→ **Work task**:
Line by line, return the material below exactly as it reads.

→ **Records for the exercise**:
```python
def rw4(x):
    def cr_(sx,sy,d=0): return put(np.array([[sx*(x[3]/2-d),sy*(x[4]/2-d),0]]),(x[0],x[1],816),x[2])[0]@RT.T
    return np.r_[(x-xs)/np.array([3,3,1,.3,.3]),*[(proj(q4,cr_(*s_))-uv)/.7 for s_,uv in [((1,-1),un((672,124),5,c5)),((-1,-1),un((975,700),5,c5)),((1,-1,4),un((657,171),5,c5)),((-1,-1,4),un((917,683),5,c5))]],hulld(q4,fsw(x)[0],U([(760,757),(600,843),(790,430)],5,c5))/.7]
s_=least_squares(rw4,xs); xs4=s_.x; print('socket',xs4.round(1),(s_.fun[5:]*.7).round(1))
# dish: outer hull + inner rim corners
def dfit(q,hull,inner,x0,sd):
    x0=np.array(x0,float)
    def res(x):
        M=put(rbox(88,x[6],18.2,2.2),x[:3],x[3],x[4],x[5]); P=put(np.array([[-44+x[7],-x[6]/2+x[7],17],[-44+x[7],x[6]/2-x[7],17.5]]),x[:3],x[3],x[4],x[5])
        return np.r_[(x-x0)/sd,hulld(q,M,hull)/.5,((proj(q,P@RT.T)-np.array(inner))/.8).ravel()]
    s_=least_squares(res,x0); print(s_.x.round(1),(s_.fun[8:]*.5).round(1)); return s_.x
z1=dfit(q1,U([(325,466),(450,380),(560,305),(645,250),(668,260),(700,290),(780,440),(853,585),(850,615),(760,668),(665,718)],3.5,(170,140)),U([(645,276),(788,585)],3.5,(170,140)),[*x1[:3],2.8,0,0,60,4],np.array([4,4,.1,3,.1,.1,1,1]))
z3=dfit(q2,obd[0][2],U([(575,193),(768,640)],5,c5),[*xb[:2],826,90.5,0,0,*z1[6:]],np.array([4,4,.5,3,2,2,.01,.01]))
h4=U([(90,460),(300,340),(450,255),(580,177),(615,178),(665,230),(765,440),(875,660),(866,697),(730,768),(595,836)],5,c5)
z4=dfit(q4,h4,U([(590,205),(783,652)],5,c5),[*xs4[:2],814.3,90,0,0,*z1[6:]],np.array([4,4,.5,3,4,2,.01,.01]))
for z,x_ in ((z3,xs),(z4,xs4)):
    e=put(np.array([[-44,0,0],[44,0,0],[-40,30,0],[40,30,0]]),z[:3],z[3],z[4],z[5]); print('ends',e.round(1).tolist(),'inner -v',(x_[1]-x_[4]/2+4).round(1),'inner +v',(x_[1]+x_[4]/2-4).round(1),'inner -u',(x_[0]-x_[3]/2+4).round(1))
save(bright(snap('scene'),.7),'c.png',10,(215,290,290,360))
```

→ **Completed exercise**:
```python
def rw4(x):
    def cr_(sx,sy,d=0): return put(np.array([[sx*(x[3]/2-d),sy*(x[4]/2-d),0]]),(x[0],x[1],816),x[2])[0]@RT.T
    return np.r_[(x-xs)/np.array([3,3,1,.3,.3]),*[(proj(q4,cr_(*s_))-uv)/.7 for s_,uv in [((1,-1),un((672,124),5,c5)),((-1,-1),un((975,700),5,c5)),((1,-1,4),un((657,171),5,c5)),((-1,-1,4),un((917,683),5,c5))]],hulld(q4,fsw(x)[0],U([(760,757),(600,843),(790,430)],5,c5))/.7]
s_=least_squares(rw4,xs); xs4=s_.x; print('socket',xs4.round(1),(s_.fun[5:]*.7).round(1))
# dish: outer hull + inner rim corners
def dfit(q,hull,inner,x0,sd):
    x0=np.array(x0,float)
    def res(x):
        M=put(rbox(88,x[6],18.2,2.2),x[:3],x[3],x[4],x[5]); P=put(np.array([[-44+x[7],-x[6]/2+x[7],17],[-44+x[7],x[6]/2-x[7],17.5]]),x[:3],x[3],x[4],x[5])
        return np.r_[(x-x0)/sd,hulld(q,M,hull)/.5,((proj(q,P@RT.T)-np.array(inner))/.8).ravel()]
    s_=least_squares(res,x0); print(s_.x.round(1),(s_.fun[8:]*.5).round(1)); return s_.x
z1=dfit(q1,U([(325,466),(450,380),(560,305),(645,250),(668,260),(700,290),(780,440),(853,585),(850,615),(760,668),(665,718)],3.5,(170,140)),U([(645,276),(788,585)],3.5,(170,140)),[*x1[:3],2.8,0,0,60,4],np.array([4,4,.1,3,.1,.1,1,1]))
z3=dfit(q2,obd[0][2],U([(575,193),(768,640)],5,c5),[*xb[:2],826,90.5,0,0,*z1[6:]],np.array([4,4,.5,3,2,2,.01,.01]))
h4=U([(90,460),(300,340),(450,255),(580,177),(615,178),(665,230),(765,440),(875,660),(866,697),(730,768),(595,836)],5,c5)
z4=dfit(q4,h4,U([(590,205),(783,652)],5,c5),[*xs4[:2],814.3,90,0,0,*z1[6:]],np.array([4,4,.5,3,4,2,.01,.01]))
for z,x_ in ((z3,xs),(z4,xs4)):
    e=put(np.array([[-44,0,0],[44,0,0],[-40,30,0],[40,30,0]]),z[:3],z[3],z[4],z[5]); print('ends',e.round(1).tolist(),'inner -v',(x_[1]-x_[4]/2+4).round(1),'inner +v',(x_[1]+x_[4]/2-4).round(1),'inner -u',(x_[0]-x_[3]/2+4).round(1))
save(bright(snap('scene'),.7),'c.png',10,(215,290,290,360))
```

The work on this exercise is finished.